Fenoglio nickte hastig. »O ja, ja, natürlich, Euer Gnaden. Ich werde alles aufzeichnen. Geschichten aus Eurer Kindheit, als Euer ehrenwerter Vater noch lebte, Geschichten von Euren ersten Ausritten in den Weglosen Wald, alles über den Tag, als Eure Frau auf diese Burg kam, und über den, an dem Euer Sohn geboren wurde.«
Cosimo nickte. »Ja. Ja!«, sagte er mit erleichtert klingender Stimme. »Ich sehe, Ihr versteht. Und vergesst nicht meinen Sieg über die Brandstifter und meine Zeit bei den Weißen Frauen.«
»Keineswegs.« Fenoglio betrachtete das schöne Gesicht so unauffällig wie möglich. Wie hatte das passieren können? Natürlich hatte er nicht nur glauben sollen, er sei der wahre Cosimo, er hatte auch alle Erinnerungen mit dem Toten teilen sollen.
Cosimo erhob sich aus dem Thronsessel, in dem vor noch nicht allzu langer Zeit sein Vater gesessen hatte, und begann auf und ab zu schreiten. »Einige Geschichten habe ich selbst schon gehört. Von meiner Frau.«
Die Hässliche. Schon wieder sie. Fenoglio sah sich suchend um. »Wo ist Eure Frau?«
»Sie sucht meinen Sohn. Er ist fortgelaufen, weil ich seinen Großvater nicht empfangen habe.«
»Erlaubt mir die Frage, Euer Gnaden - warum habt Ihr ihn nicht empfangen?«
Hinter Fenoglios Rücken öffnete sich die schwere Tür und Tullio huschte herein. Den toten Vogel hielt er nicht mehr in der Hand, als er sich zu Cosimos Füßen auf die Treppe kauerte, doch die Angst war immer noch auf seinem Gesicht zu sehen.
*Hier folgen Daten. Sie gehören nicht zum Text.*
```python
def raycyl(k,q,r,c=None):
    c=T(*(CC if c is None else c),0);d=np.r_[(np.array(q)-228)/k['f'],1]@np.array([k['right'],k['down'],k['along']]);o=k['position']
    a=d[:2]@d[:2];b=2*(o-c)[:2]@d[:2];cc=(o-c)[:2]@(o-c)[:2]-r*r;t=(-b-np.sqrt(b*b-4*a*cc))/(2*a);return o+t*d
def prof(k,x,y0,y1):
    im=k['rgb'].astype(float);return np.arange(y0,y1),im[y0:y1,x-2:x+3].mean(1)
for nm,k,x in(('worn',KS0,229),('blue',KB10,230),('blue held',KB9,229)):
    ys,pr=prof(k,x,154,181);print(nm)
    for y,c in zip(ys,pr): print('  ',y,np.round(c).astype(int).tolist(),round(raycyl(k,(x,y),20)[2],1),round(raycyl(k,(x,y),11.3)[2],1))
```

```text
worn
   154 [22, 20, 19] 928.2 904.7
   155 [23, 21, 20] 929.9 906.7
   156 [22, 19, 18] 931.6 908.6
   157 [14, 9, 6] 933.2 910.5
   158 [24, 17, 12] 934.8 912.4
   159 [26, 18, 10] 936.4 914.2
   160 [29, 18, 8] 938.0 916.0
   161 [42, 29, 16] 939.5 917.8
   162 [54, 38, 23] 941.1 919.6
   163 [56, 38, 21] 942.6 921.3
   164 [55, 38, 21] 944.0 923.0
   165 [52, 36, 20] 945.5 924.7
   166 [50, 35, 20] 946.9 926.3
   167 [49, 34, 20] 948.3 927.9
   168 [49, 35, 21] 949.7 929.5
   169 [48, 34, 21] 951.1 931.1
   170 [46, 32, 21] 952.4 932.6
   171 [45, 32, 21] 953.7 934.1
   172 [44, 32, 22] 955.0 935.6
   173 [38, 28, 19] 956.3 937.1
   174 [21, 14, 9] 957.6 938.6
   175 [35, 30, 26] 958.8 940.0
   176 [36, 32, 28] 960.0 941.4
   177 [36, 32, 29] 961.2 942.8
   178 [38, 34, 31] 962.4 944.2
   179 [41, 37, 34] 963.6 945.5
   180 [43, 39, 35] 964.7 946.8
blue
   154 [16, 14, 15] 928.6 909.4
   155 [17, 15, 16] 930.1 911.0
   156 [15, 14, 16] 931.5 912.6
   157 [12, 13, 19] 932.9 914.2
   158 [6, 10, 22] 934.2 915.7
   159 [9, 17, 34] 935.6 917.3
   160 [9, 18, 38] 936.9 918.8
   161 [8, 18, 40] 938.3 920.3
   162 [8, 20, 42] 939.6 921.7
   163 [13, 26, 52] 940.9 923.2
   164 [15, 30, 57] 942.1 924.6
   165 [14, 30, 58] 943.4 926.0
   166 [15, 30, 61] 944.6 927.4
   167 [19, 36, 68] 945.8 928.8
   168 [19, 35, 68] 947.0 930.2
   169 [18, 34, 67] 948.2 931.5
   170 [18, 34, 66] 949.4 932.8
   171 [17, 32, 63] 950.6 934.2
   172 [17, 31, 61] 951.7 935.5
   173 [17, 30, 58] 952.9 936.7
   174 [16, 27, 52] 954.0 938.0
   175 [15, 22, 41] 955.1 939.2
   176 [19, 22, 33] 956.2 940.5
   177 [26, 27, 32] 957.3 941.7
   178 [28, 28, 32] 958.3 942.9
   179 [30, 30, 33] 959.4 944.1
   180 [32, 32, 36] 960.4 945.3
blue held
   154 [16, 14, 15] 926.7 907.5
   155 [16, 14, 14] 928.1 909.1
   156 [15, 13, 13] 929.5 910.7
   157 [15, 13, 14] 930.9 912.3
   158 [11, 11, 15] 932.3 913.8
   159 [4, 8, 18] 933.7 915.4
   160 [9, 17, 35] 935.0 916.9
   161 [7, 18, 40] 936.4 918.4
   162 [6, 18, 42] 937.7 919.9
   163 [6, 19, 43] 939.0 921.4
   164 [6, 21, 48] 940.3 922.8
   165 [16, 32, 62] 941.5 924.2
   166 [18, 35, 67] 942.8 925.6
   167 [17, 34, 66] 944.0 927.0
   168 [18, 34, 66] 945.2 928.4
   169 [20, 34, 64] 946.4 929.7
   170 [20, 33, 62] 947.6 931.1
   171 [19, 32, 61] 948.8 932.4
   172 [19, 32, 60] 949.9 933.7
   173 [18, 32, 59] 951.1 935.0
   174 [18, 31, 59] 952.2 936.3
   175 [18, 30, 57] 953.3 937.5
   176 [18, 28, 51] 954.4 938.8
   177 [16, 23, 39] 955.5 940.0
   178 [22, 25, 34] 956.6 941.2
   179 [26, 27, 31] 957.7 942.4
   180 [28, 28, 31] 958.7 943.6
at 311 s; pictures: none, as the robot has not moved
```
»Ich habe nicht vor, ihn jemals wieder zu empfangen.« Co-simo blieb vor dem Thronsessel stehen und strich über das Wappen seines Hauses. »Ich habe die Wachen am Tor angewiesen, meinen Schwiegervater sowie alle, die ihm dienen, niemals wieder auf diese Burg zu lassen.«
Tullio sah zu ihm hoch, so ungläubig und erschrocken, als spürte er den Pfeil des Natternkopfes schon in der eigenen pelzigen Brust.
Cosimo aber sprach ungerührt weiter. »Ich habe mir berichten lassen, was in meinem Reich vorgegangen ist, während ich - «, wieder zögerte er einen Moment, bevor er weitersprach, » - abwesend war. Ja, nennen wir es so: abwesend. Ich habe meinen Verwaltern zugehört, Jagdaufsehern, Kaufleuten, Bauern, meinen Soldaten und meiner Frau. Auf die Art habe ich höchst interessante Dinge erfahren, beunruhigende Dinge. Und stellt Euch vor, Dichter, fast alles, was mir an Schlimmem berichtet wurde, hatte mit meinem Schwiegervater zu tun! Sagt mir, da Ihr ja angeblich bei den Spielleuten ein und aus geht, was erzählt sich das Bunte Volk über den Natternkopf?«
»Das Bunte Volk?« Fenoglio räusperte sich. »Nun, das, was alle sagen. Dass er sehr mächtig ist, vielleicht etwas zu mächtig?«
Cosimo stieß ein unfrohes Lachen aus. »O ja. Das ist er wohl. Und?«
Worauf wollte er hinaus? Du solltest es wissen, Fenoglio, dachte er beunruhigt. Wenn du nicht weißt, was in seinem Kopf vorgeht, wer dann? »Nun, sie sagen, der Natternkopf regiert mit eiserner Faust«, fuhr er mit zögernder Stimme fort. »Es gibt kein Gesetz in seinem Reich außer seinem Wort und Siegel. Rachsüchtig und eitel ist er, presst seinen Bauern so viel ab, dass sie hungern, schickt aufmüpfige Untertanen, ja, selbst Kinder in seine Silberminen, bis sie dort unten Blut spucken. Wilderer, die man in seinem Teil des Waldes fängt, werden geblendet, Dieben lässt er die rechte Hand abschlagen - was Euer Vater zum Glück schon vor einiger Zeit abgeschafft hat - und der einzige Spielmann, der gefahrlos in die Nähe der Nachtburg kommen kann, ist der Pfeifer - wenn er nicht gerade mit dem Brandfuchs plündernd über die Dörfer zieht.« Himmel, hab ich das alles so niedergeschrieben?, dachte Fenoglio. Vermutlich.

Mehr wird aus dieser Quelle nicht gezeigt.